Week 7 of Wardrobe Architect focuses on prints. You can probably guess that of all prints, plaid is my favorite. Most of the shirts and a couple of skirts and dresses in my closet are plaid. In the past I’ve even had plaid shoes. Why such a love affair? I’m not sure. Perhaps it’s a holdover from my mid-nineties grunge days, or summers of Girl Scout camp. I like plaids because they tend to combine the colors that comprise the foundation of my wardrobe (like greys and navies), with colors that I like to wear but not go overboard on (like mint and red). The neutrals tempers the bolder colors and provide a lot of visual interest with the pattern.  I also like how versatile plaids can be, rich, cozy, and wooly for winter, as well as light and breezy for spring and summer. I just can’t get enough plaid, period.

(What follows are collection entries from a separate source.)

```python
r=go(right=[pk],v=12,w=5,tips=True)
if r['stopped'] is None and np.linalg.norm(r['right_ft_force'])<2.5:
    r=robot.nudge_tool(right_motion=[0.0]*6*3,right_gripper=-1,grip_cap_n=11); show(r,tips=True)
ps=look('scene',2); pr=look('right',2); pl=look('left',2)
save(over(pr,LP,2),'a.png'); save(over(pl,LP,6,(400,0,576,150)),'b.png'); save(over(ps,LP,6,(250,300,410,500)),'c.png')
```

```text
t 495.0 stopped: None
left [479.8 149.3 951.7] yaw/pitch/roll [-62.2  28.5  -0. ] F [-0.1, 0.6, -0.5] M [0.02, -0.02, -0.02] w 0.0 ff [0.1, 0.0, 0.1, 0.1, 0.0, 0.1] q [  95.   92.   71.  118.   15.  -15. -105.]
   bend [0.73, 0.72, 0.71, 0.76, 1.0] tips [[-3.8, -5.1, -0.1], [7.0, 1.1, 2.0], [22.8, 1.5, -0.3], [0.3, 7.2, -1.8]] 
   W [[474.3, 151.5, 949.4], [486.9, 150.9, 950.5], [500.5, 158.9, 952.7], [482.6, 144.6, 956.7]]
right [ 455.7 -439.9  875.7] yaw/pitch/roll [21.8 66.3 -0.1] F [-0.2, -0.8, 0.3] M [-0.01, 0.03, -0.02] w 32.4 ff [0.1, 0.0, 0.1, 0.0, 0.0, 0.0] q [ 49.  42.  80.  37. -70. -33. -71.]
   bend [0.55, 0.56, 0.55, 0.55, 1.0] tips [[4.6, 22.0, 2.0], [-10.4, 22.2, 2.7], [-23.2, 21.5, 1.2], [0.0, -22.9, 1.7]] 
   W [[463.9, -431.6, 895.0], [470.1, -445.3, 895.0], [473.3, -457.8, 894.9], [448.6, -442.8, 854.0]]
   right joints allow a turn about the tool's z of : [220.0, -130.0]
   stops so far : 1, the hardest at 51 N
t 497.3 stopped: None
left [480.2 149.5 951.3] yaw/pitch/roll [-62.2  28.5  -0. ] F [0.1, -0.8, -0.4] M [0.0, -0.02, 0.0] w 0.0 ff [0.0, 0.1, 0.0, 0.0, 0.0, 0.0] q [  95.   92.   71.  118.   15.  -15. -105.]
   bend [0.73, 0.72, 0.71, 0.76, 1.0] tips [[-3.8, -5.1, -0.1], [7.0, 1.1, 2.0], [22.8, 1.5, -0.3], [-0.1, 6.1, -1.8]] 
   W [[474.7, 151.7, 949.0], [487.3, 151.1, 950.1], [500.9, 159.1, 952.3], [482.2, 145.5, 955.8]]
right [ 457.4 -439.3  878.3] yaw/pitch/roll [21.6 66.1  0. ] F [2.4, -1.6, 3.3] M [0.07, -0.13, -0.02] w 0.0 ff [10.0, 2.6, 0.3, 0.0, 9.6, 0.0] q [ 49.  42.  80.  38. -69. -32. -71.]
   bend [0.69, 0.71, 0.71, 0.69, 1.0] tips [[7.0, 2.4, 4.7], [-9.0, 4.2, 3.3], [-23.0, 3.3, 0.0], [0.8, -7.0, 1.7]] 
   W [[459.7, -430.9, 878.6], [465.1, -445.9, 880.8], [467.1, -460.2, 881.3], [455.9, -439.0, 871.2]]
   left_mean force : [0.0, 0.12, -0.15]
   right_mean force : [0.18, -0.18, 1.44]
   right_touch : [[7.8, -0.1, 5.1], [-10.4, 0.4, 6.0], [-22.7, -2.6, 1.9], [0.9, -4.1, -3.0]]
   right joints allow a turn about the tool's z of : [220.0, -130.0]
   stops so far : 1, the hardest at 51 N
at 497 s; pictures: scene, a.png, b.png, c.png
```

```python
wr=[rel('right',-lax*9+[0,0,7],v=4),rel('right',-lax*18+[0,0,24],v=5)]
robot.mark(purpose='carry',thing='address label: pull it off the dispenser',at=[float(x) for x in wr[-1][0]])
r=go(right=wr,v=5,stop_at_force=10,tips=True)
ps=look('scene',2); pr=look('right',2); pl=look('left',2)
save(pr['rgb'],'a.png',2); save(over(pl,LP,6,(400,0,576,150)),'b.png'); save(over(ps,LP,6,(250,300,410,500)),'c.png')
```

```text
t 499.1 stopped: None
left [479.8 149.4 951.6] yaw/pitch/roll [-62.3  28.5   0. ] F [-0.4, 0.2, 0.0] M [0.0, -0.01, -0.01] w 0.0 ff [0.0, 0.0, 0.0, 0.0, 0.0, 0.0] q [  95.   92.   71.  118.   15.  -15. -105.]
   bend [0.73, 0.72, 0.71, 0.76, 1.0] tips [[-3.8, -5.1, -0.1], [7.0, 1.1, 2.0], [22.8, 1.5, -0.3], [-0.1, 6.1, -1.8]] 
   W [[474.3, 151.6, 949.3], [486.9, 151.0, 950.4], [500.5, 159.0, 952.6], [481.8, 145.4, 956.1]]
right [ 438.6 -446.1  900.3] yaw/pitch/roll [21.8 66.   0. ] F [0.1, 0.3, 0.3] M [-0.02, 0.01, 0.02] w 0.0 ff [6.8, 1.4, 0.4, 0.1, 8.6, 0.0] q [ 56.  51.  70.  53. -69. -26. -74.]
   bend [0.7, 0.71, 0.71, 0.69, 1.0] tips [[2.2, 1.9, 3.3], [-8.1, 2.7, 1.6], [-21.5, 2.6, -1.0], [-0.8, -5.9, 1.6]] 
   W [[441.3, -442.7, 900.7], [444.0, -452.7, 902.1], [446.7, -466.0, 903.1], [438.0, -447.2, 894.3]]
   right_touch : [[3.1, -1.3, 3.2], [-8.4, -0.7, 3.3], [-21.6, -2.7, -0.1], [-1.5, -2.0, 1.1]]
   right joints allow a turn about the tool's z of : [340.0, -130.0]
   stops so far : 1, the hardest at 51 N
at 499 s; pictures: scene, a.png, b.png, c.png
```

When it comes to prints that I wear, I go for the geometric and stay away from abstracts, florals, and whimsy. Interspersed with the plaid shirts you’ll find some polka dots, pinstripes, and a some herringbone tweed. If you open my t-shirt drawer it’s stripes on stripes. But then you go check out my craft closet and realize that what I’m wearing, isn’t necessarily what I’m buying. I have quite a few prints lingering in there that I bought with the intention of making shirts or skirts out of, only to get them home and realize they’re mostly a little too whimsical for me. I’m definitely going to be more mindful with my fabric purchases this year, just like I have become with my yarn stash. For a while I kept buying pink yarn, even though I hardly ever wear pink (it’s not really my color).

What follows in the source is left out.